If the CCD were operating in a true on-off mode, such low amplitudes would have serious aliasing, or cell-to-cell dis­tortion components. Instead the CCD op­erates as a very wide dynamic range linear sensor, where each of its 256 cells is able to yield 40 dB dynamic range, between the maximum illumination and the averaged noise. One hundred discrete illumination levels can be detected, with 50% or better certainty, and defined as signals from any of these cells. When cell-to-cell uniformity, scattering and exciter flux uniformity are considered, these defined points or levels are reduced to 50. A linear phase-interpo­lation filter is designed for an overlap of 4 to 5 cells, so that the final transition region presented to the sliced comparator is made from a statistical average of 2 cells, yielding 60 to 70% of the sample; 2 more yielding 20 to 30% and the remaining adjacent cells contributing a small amount to the sample. When all of these are averaged, 6 dB for the in-phase optical phenomenon and 3 dB for statistical noise, the resulting sample at the transition can resolve about 200 levels. The transition rise time is about one fourth that of the electrically scaled 12-kHz res­olution. However, the entire transition re­gion can still modulate back and forth at the 12-kHz rate, as the sideband frequencies are small when compared to the roughly 1-MHz cutoff of the phase-inter­polation filter.
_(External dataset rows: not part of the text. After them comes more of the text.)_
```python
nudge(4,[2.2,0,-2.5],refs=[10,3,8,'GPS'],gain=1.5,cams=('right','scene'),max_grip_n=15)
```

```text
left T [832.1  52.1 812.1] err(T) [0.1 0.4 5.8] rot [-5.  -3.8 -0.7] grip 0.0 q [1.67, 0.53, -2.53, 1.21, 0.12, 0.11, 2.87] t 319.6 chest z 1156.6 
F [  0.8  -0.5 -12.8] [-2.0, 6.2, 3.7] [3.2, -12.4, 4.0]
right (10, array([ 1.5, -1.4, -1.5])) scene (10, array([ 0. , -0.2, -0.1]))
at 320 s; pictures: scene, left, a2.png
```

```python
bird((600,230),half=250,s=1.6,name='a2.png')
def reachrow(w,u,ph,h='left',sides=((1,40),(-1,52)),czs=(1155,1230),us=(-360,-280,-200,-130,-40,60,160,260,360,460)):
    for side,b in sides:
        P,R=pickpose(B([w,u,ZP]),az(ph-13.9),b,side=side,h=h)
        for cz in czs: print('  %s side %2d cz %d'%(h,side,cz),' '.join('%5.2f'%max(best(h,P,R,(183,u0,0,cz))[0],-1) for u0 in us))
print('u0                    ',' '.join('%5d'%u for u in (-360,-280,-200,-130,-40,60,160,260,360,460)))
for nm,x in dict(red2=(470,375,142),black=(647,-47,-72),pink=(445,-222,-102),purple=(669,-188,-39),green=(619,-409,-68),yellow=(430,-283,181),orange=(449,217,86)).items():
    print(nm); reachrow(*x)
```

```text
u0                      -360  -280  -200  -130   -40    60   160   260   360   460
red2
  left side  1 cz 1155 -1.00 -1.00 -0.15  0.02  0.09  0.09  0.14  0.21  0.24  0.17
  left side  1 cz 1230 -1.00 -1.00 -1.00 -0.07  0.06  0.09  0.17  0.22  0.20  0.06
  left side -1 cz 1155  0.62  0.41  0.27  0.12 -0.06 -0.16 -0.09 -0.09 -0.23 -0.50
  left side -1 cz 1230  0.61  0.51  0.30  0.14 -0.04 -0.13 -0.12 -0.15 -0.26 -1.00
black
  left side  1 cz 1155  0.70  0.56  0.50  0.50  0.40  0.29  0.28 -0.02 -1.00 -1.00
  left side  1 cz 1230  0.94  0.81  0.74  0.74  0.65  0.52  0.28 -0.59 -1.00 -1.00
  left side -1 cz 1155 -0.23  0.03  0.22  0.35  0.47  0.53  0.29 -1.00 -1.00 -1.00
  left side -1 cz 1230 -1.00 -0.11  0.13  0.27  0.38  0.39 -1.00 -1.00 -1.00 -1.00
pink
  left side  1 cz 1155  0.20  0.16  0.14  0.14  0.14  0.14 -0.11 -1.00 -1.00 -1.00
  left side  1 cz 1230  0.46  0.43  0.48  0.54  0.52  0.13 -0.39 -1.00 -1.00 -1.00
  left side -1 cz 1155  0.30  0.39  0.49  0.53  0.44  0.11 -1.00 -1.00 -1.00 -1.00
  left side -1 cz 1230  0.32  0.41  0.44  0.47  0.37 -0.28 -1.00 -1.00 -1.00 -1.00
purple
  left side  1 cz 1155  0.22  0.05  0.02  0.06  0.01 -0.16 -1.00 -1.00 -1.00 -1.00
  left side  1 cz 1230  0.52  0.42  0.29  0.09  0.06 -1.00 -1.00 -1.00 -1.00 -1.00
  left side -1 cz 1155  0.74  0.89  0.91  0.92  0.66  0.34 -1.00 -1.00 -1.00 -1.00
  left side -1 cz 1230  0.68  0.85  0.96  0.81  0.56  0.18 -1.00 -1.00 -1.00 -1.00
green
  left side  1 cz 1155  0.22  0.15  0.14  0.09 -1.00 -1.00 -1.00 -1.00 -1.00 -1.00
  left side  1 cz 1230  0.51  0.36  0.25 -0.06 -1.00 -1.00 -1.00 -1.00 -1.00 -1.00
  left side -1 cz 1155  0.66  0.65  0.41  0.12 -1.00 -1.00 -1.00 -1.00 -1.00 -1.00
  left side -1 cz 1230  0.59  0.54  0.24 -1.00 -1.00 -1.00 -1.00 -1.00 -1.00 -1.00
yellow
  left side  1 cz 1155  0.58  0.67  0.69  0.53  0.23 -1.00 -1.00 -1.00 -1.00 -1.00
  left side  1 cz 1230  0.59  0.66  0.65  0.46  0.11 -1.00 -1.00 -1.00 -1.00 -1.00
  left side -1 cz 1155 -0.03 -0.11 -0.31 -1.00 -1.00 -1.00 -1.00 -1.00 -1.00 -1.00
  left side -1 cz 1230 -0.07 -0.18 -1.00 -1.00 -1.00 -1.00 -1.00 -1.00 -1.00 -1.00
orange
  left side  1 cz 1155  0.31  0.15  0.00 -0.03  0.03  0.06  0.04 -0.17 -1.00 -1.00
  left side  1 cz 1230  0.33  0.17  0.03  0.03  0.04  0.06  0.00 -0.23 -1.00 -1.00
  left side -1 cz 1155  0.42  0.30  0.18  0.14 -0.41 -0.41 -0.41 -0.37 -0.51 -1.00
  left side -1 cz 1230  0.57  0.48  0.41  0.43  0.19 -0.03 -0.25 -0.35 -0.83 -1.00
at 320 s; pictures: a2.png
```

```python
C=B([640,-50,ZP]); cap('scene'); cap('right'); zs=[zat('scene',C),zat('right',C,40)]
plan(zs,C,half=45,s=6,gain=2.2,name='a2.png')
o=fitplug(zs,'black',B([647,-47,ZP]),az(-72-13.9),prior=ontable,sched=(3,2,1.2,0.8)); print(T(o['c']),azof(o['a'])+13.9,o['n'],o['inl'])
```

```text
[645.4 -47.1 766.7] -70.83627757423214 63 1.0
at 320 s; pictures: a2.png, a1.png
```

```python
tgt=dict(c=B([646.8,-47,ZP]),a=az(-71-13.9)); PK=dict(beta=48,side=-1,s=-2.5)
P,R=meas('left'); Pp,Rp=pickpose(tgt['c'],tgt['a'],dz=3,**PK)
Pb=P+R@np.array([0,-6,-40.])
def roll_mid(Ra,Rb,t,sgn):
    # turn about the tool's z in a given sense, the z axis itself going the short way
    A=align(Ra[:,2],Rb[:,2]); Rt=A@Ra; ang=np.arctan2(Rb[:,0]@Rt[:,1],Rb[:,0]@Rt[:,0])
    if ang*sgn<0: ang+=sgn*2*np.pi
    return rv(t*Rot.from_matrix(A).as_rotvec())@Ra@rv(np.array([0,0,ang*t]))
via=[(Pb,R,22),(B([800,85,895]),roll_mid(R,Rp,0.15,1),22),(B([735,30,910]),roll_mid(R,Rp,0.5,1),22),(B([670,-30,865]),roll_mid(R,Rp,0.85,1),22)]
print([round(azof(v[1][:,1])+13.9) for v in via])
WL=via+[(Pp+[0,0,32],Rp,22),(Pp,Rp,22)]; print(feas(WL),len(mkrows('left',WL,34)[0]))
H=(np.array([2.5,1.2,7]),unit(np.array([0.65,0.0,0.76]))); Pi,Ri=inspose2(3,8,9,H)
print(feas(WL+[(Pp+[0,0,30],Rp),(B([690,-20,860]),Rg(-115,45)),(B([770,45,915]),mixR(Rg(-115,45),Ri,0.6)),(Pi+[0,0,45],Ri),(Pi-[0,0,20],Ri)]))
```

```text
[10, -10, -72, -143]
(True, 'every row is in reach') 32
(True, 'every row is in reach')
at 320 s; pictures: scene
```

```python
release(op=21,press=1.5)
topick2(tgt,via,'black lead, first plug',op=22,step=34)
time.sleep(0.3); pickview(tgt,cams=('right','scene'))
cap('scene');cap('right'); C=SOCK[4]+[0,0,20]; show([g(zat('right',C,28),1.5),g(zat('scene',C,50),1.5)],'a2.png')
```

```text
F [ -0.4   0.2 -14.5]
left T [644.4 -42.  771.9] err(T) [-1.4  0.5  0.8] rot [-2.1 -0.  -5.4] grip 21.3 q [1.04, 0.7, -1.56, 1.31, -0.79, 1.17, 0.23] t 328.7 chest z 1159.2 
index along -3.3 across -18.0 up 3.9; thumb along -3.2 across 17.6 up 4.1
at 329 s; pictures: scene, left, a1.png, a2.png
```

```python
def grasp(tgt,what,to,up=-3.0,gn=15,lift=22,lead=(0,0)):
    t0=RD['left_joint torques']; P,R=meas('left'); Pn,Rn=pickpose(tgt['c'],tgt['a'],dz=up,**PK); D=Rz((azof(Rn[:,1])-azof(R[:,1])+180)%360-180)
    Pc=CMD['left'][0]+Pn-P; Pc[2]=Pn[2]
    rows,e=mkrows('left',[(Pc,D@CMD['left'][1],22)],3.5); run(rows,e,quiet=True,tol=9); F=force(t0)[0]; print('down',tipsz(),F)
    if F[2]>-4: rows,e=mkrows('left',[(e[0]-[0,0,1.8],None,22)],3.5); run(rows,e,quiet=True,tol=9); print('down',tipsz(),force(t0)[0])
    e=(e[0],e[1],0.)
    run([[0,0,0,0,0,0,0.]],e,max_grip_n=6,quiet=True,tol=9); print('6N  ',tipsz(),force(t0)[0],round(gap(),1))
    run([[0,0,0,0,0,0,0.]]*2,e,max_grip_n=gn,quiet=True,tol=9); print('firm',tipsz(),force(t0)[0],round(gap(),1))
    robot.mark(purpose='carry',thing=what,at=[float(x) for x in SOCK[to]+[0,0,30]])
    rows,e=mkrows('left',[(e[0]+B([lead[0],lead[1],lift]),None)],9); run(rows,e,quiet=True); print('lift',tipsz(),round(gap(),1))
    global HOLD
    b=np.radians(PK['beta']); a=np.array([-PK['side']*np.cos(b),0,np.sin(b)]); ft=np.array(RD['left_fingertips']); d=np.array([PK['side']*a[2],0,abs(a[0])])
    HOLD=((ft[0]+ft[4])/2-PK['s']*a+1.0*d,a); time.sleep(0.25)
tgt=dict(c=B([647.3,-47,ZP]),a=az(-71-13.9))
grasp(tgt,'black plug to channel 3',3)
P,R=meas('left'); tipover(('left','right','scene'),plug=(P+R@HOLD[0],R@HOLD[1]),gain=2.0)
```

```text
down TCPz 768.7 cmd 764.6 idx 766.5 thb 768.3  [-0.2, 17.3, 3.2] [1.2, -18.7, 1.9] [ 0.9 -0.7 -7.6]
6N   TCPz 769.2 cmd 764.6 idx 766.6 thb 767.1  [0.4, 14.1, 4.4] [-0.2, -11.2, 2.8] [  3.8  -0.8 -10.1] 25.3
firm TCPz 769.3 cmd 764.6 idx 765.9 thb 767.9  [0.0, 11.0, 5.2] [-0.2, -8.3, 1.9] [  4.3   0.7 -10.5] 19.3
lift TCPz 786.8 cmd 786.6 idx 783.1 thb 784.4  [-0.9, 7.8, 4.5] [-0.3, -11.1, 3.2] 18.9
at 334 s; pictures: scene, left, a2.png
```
In sweeping back and forth, the transition slice region has about 1/200 of cell-to-cell alias ripple, an amount well below the intrinsic electronic noise. Thus the best-case incremental resolution would be:

4 cells X 13 µm/200 points = 260 nm

This aliasing or incremental cell-to-cell noise is well below the 1 to 4 µm scaled electronic noise, achieving 46 dB dynamic range. These numbers convert to pulse differential times, giving a 2.5 ns electrical resolution. Such accuracies have necessi­tated an unorthodox logic design, calling for very careful board layout, to prevent random crosstalk spikes. This careful control of clock jitter and its resulting low noise at the CCD output allows scan reading down to film grain dimensions.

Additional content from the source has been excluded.